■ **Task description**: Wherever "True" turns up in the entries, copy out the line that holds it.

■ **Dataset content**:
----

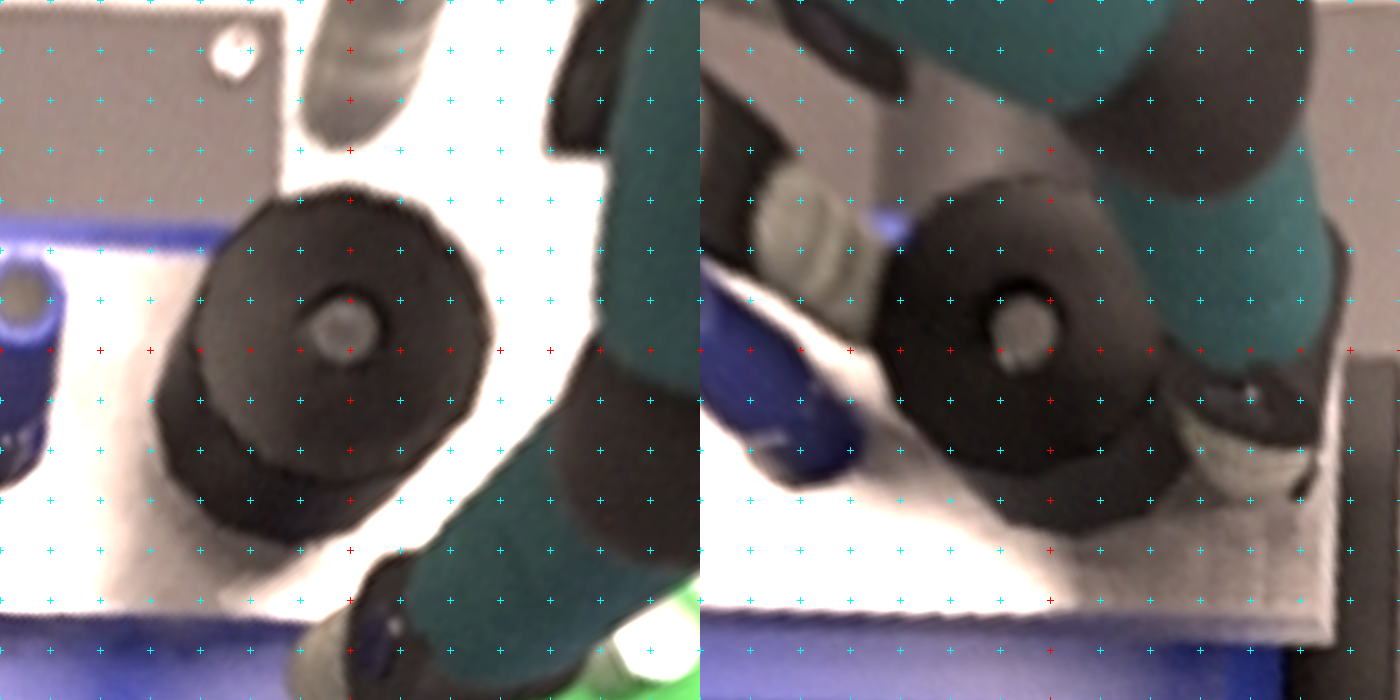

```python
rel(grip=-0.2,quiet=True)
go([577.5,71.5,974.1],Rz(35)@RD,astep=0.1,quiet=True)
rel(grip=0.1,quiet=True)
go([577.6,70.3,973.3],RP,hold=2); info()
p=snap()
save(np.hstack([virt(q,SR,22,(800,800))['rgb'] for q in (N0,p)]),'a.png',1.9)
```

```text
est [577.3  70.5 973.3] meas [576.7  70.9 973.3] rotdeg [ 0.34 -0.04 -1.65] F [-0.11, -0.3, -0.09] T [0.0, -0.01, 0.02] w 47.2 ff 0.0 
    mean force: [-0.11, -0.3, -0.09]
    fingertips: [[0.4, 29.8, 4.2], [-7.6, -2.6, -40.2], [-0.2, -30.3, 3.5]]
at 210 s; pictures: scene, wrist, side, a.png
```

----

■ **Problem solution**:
rel(grip=-0.2,quiet=True)
go([577.5,71.5,974.1],Rz(35)@RD,astep=0.1,quiet=True)
rel(grip=0.1,quiet=True)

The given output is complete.